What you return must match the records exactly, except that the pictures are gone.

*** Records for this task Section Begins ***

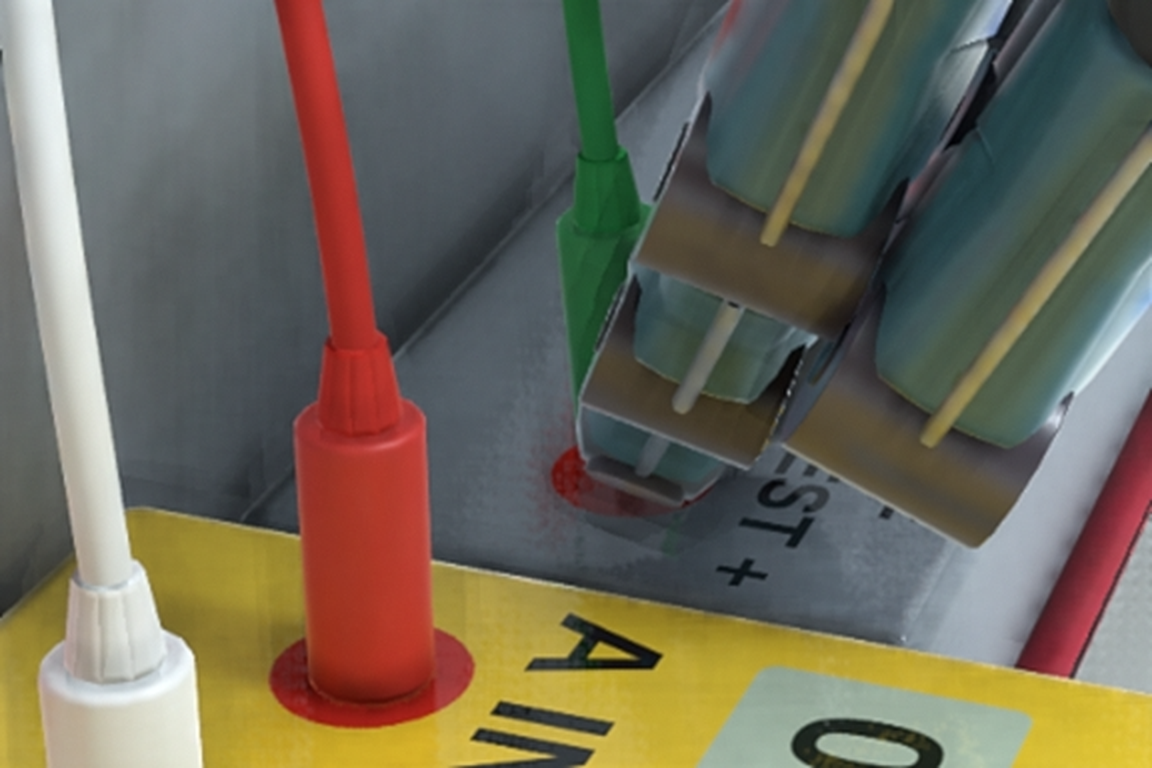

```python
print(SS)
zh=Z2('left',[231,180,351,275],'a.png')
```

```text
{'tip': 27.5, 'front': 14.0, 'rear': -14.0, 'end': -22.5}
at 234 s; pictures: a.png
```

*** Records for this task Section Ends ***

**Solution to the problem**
```python
print(SS)
zh=Z2('left',[231,180,351,275],'a.png')
```

```text
{'tip': 27.5, 'front': 14.0, 'rear': -14.0, 'end': -22.5}
at 234 s; pictures: a.png
```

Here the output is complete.